The Practice of History
- Author: Geoffrey Elton
- Publisher: Fontana Books
- Publication date: United Kingdom 1967

= The Practice of History =

1967 book by Geoffrey Elton

The Practice of History is a 1967 book by the historian Geoffrey Elton published by Fontana Books. It is an examination of Elton's ideas of how history is, and should be, written.

==Content==
Elton's analysis of the historical method is one that is founded upon certain clear and fundamental principles and ideas that he thought lay behind history on the one hand and the construction of narrative by the historian on the other. Primarily this included the notion that the historian reconstructed events and phenomena that had actually occurred in objective reality through the process of rigorous analysis of documentary sources. Historical facts themselves are, therefore, conceived as being independent of the observer rather than being affected and coloured by the perspective adopted by the observer. Elton's focus is emphatically upon history as a series of events rather than states as the foundation of his concept of what constitutes historical facts.

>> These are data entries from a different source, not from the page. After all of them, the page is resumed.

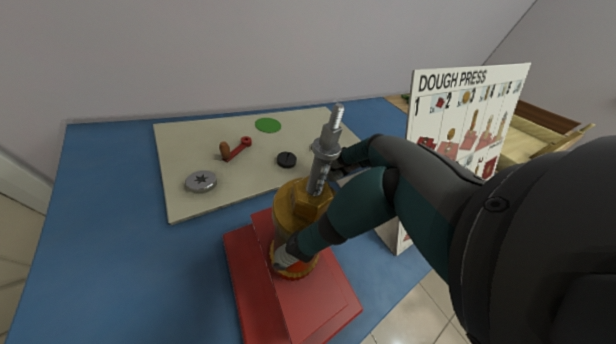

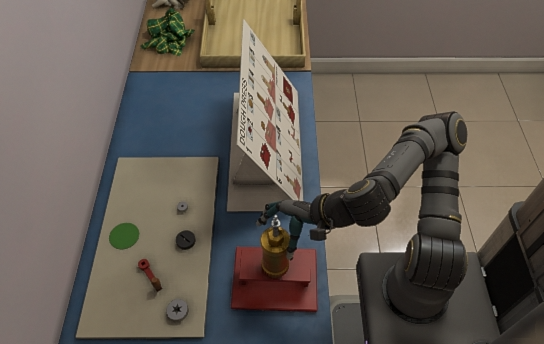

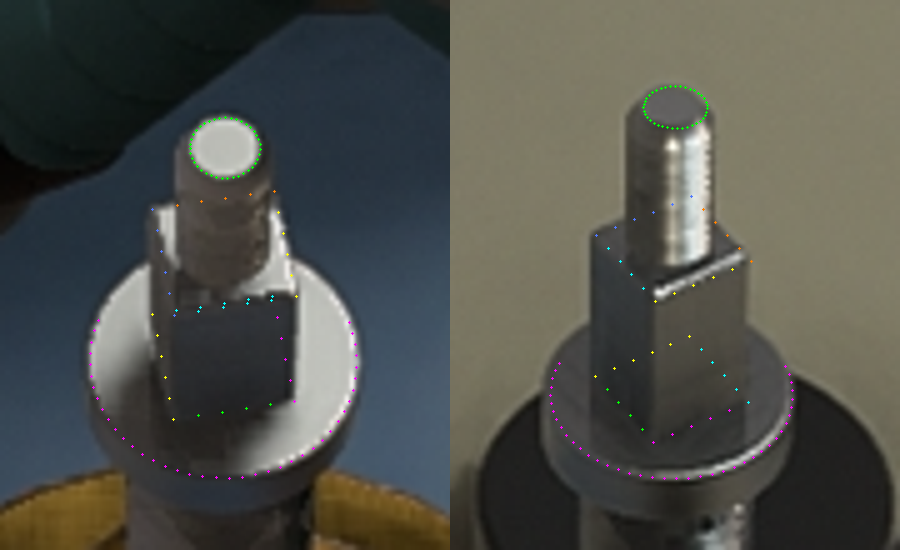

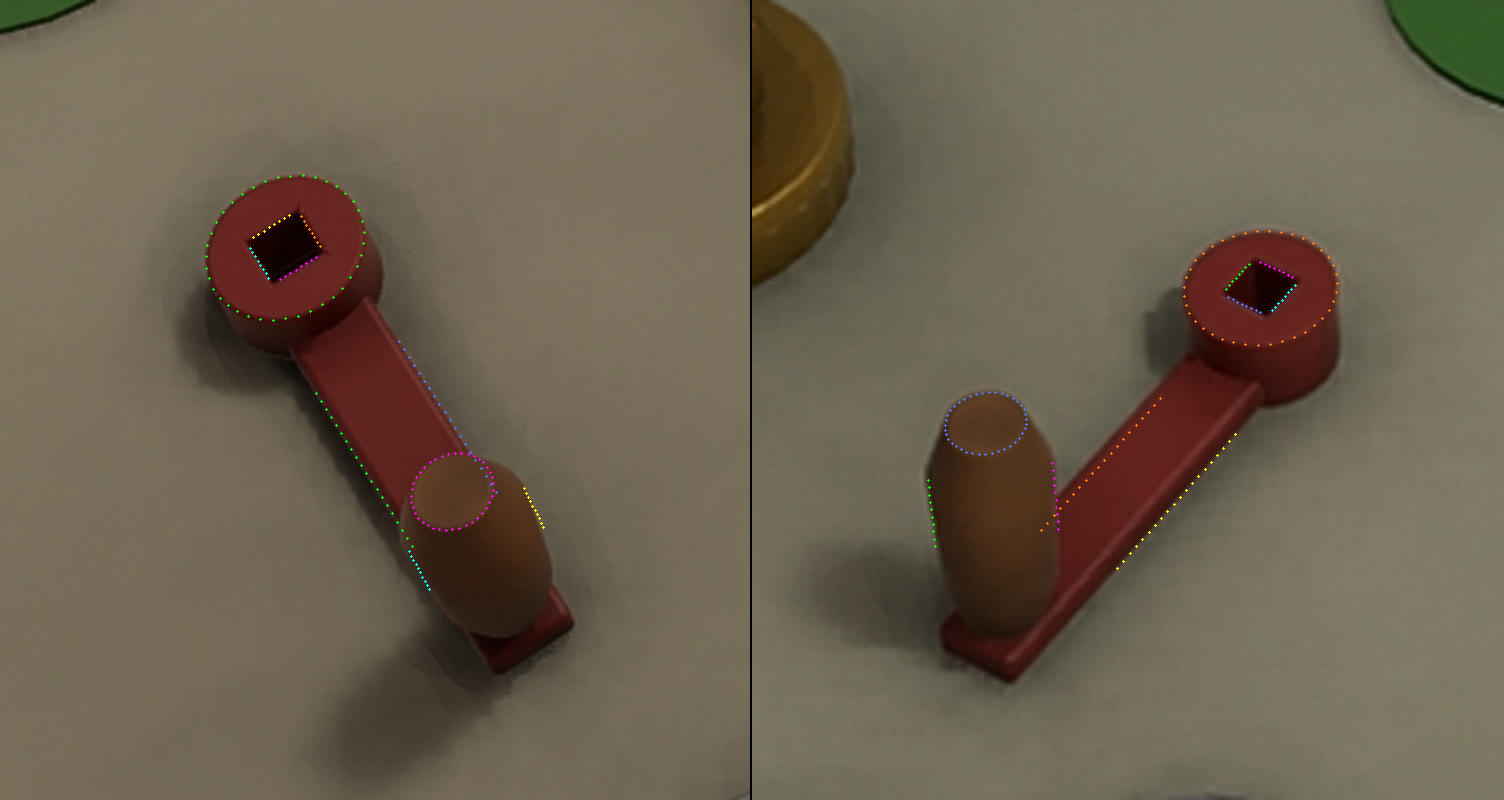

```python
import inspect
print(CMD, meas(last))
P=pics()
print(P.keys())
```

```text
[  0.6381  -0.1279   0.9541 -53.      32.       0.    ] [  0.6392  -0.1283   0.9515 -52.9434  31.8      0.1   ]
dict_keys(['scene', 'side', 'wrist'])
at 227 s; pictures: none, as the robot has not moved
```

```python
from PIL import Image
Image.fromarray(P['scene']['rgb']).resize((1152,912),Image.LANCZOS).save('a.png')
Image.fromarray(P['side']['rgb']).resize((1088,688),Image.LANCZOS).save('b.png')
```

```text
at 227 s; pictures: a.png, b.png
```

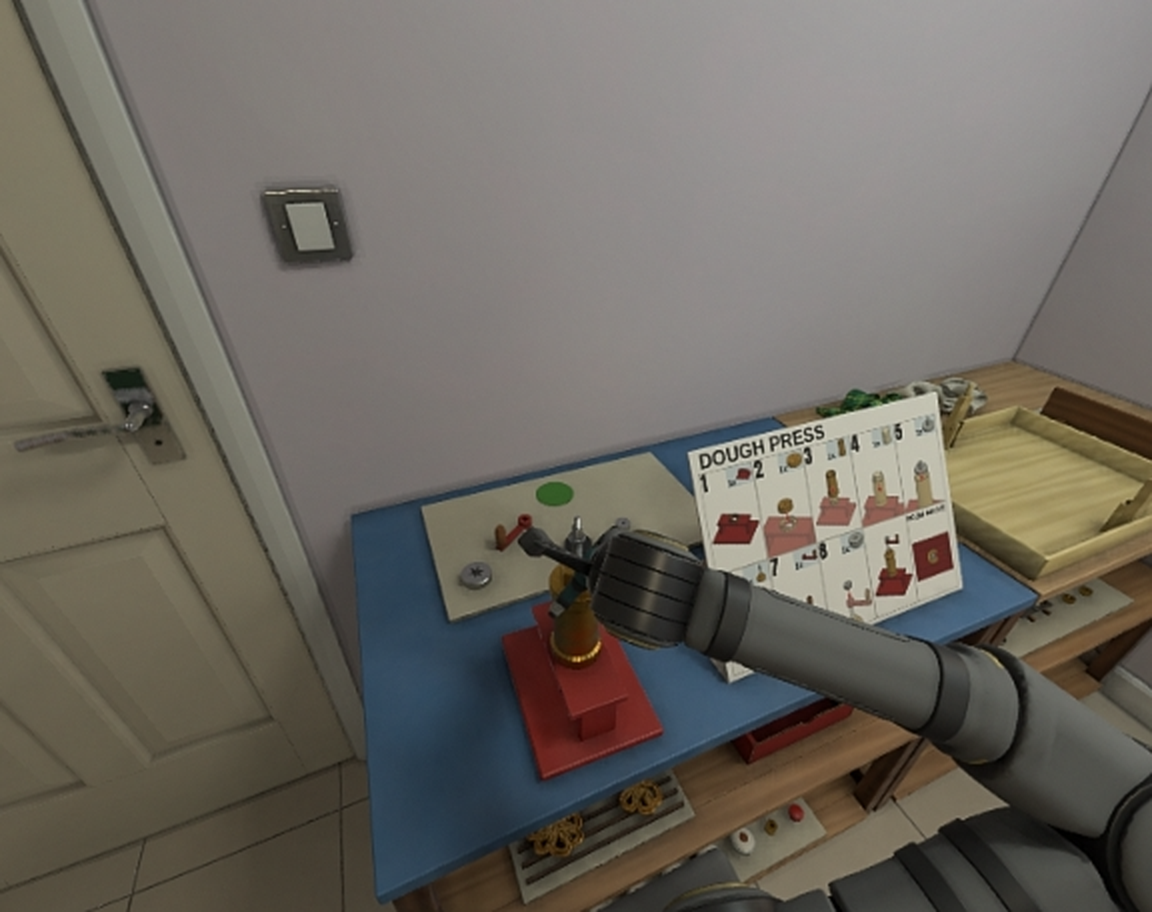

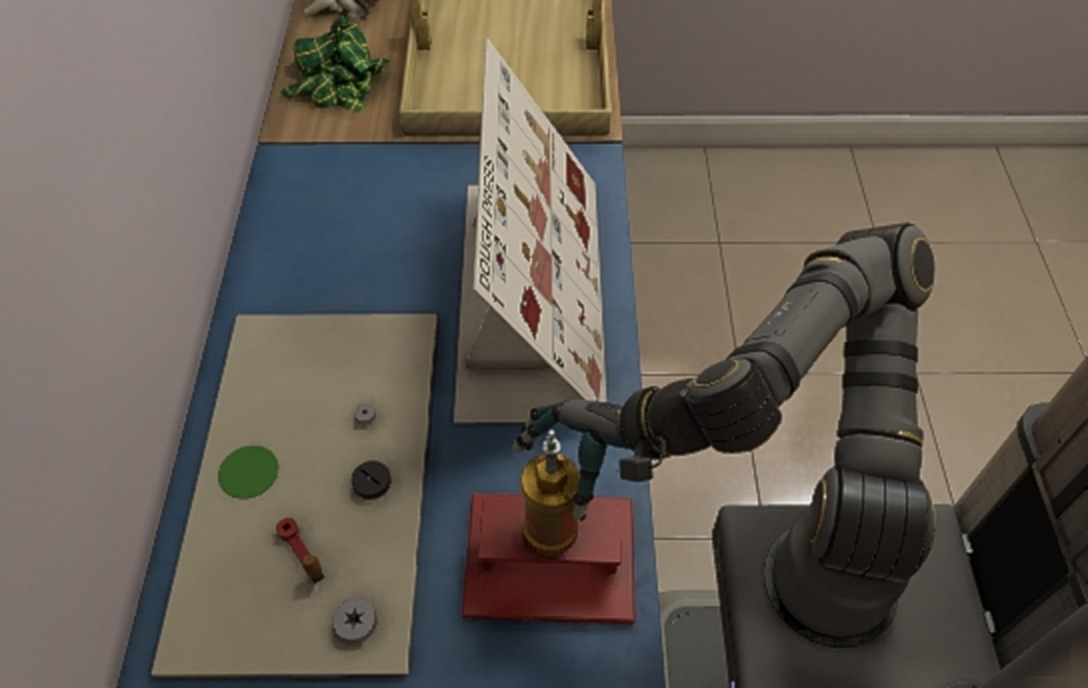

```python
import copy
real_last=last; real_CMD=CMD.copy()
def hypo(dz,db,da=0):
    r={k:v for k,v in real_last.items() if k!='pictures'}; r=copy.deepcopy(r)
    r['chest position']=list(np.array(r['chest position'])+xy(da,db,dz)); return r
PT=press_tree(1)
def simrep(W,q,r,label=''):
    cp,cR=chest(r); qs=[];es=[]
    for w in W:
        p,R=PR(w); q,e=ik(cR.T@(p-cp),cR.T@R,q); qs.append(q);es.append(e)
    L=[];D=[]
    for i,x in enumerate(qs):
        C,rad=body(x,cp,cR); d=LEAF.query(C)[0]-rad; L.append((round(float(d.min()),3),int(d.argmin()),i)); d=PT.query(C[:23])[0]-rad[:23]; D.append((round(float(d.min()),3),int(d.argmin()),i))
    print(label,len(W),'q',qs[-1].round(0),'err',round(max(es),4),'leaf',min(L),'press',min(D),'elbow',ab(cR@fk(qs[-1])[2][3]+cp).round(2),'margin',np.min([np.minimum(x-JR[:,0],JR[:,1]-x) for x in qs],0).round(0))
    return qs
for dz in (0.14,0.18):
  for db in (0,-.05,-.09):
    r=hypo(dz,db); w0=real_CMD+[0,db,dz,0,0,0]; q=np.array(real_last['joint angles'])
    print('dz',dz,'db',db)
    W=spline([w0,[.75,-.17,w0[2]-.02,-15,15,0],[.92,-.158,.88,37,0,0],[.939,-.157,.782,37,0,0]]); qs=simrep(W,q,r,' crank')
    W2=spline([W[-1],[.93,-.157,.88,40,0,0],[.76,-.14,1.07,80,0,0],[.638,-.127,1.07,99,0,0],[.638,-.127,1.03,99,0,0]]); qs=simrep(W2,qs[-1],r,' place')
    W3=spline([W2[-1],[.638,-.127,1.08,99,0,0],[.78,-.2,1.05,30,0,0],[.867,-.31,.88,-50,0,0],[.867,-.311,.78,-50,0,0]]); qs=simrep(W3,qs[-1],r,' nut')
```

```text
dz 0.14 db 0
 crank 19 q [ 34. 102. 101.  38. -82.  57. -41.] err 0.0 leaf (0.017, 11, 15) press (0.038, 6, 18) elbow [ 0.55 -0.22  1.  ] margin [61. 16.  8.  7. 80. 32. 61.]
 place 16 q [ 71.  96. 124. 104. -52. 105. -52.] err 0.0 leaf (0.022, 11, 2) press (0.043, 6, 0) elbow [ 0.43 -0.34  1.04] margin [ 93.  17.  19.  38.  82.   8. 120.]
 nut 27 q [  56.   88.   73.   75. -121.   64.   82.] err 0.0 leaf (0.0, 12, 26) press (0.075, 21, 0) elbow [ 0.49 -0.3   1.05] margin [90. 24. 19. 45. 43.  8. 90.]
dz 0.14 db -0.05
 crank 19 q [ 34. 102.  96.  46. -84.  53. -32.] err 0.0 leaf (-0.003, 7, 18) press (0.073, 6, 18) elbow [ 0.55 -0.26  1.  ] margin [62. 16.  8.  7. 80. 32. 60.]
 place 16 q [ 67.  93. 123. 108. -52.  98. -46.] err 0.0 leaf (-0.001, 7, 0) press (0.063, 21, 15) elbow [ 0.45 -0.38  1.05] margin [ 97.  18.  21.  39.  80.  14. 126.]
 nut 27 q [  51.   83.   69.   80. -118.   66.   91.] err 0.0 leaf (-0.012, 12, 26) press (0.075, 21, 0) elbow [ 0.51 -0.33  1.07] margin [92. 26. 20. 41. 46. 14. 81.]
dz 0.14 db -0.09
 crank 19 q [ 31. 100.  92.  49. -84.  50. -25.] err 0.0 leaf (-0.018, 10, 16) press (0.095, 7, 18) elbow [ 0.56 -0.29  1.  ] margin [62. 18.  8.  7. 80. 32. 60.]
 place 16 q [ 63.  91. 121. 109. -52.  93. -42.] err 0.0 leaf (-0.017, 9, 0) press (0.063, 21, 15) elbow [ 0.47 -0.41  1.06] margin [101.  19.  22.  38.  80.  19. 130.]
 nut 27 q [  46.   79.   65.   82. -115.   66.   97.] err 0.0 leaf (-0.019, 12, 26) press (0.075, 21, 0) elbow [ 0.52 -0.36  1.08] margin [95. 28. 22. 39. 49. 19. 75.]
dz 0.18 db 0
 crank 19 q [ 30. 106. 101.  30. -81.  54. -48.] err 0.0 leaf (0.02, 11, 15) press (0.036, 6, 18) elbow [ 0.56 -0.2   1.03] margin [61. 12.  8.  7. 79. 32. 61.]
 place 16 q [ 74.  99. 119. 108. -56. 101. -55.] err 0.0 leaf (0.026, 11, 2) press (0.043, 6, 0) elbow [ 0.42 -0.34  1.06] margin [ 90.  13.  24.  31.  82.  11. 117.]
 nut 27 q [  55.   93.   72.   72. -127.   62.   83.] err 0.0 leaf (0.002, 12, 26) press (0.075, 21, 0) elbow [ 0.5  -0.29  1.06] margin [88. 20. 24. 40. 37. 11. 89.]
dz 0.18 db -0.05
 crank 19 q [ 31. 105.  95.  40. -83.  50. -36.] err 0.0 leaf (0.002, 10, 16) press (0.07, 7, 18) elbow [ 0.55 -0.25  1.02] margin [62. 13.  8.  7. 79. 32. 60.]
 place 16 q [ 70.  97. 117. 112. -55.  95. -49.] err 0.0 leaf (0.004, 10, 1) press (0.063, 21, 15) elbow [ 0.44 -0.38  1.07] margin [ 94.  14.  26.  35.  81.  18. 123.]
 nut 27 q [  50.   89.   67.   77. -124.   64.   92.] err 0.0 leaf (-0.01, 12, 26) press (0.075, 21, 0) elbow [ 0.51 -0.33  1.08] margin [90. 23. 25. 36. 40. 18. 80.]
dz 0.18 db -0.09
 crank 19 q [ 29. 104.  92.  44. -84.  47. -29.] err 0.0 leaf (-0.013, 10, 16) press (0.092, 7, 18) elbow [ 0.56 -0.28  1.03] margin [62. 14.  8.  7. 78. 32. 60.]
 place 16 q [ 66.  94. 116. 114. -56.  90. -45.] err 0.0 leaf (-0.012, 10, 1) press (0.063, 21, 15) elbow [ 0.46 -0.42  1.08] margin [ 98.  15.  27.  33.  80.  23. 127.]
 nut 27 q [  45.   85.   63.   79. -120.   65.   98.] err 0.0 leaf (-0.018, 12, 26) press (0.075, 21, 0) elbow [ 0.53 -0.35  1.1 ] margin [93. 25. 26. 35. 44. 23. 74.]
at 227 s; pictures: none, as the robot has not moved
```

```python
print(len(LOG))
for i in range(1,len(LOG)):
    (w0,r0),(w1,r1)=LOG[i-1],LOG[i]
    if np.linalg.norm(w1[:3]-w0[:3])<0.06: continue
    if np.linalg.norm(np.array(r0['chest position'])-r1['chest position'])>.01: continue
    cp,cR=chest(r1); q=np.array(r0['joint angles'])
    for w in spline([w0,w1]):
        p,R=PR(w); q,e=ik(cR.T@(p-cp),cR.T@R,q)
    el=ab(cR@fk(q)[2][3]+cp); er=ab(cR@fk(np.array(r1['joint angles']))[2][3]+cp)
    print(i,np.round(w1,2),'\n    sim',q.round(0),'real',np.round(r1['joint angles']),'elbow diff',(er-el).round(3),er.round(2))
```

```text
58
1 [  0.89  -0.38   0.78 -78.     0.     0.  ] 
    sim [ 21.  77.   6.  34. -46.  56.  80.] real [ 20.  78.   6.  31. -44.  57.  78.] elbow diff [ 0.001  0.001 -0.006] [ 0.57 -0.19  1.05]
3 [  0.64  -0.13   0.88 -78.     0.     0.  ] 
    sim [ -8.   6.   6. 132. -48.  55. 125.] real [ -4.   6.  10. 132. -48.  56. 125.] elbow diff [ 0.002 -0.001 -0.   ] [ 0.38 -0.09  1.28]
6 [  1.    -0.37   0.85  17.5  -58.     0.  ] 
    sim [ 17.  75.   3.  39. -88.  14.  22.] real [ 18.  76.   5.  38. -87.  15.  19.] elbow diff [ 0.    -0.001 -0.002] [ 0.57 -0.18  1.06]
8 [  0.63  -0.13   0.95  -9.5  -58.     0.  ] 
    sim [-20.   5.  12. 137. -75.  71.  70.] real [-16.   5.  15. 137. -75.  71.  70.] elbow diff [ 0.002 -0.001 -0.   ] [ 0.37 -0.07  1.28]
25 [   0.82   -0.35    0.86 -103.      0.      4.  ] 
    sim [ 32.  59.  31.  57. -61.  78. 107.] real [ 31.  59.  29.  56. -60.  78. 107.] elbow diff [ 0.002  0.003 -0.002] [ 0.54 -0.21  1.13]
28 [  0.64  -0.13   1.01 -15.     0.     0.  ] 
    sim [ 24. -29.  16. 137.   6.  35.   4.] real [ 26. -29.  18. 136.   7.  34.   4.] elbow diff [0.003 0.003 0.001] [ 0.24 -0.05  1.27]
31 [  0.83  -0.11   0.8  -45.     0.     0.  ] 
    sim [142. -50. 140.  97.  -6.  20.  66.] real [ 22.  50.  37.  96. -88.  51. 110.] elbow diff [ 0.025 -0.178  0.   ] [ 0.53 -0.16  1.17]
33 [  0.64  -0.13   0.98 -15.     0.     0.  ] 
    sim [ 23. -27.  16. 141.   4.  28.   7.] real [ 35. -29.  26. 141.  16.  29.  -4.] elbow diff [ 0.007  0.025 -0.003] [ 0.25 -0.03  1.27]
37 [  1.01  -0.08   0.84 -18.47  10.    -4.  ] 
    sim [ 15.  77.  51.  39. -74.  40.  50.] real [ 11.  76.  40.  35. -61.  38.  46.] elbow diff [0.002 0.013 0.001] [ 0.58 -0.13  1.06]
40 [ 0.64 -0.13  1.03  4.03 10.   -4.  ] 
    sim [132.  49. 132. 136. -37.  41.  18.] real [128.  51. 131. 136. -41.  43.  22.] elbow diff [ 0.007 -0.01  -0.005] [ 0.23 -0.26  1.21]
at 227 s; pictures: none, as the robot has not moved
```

Elton does not theorize that absolute objectivity is possible and argues instead that there are limits to historical knowledge (he even goes as far to admit that "for the greater part of history we shall always know very little or nothing concerning such things"), but is adamant that the vocation of the historian is to attempt to manifest the reality of the past as well as possible, given his view that there exists a "dead reality independent of the inquiry." Elton also argues that it is important to follow certain key principles in writing history, such as the process of putting questions to past documents which do not manifest bias towards an answer that is already in mind, or the bearing in mind that people living in the past did not have the benefit of hindsight that the historian himself has.

He also argued in favour of a general focus upon a political and constitutional history of Britain by British historians, as opposed to the rising forces of social, cultural and postcolonial historiography in his own time period.

Elton's work contrasts with the ideas of other historians such as E. H. Carr, whose views of the historical process Elton saw as being characterised by a dangerous relativism.

Elton proposes that historical scholarship is akin to a form of craftsmanship, with young scholars needing to undertake an apprenticeship in order to learn the process (or techne). In particular, the skill that is required is that of explaining historical change, and the deducing of consequences from disparate facts.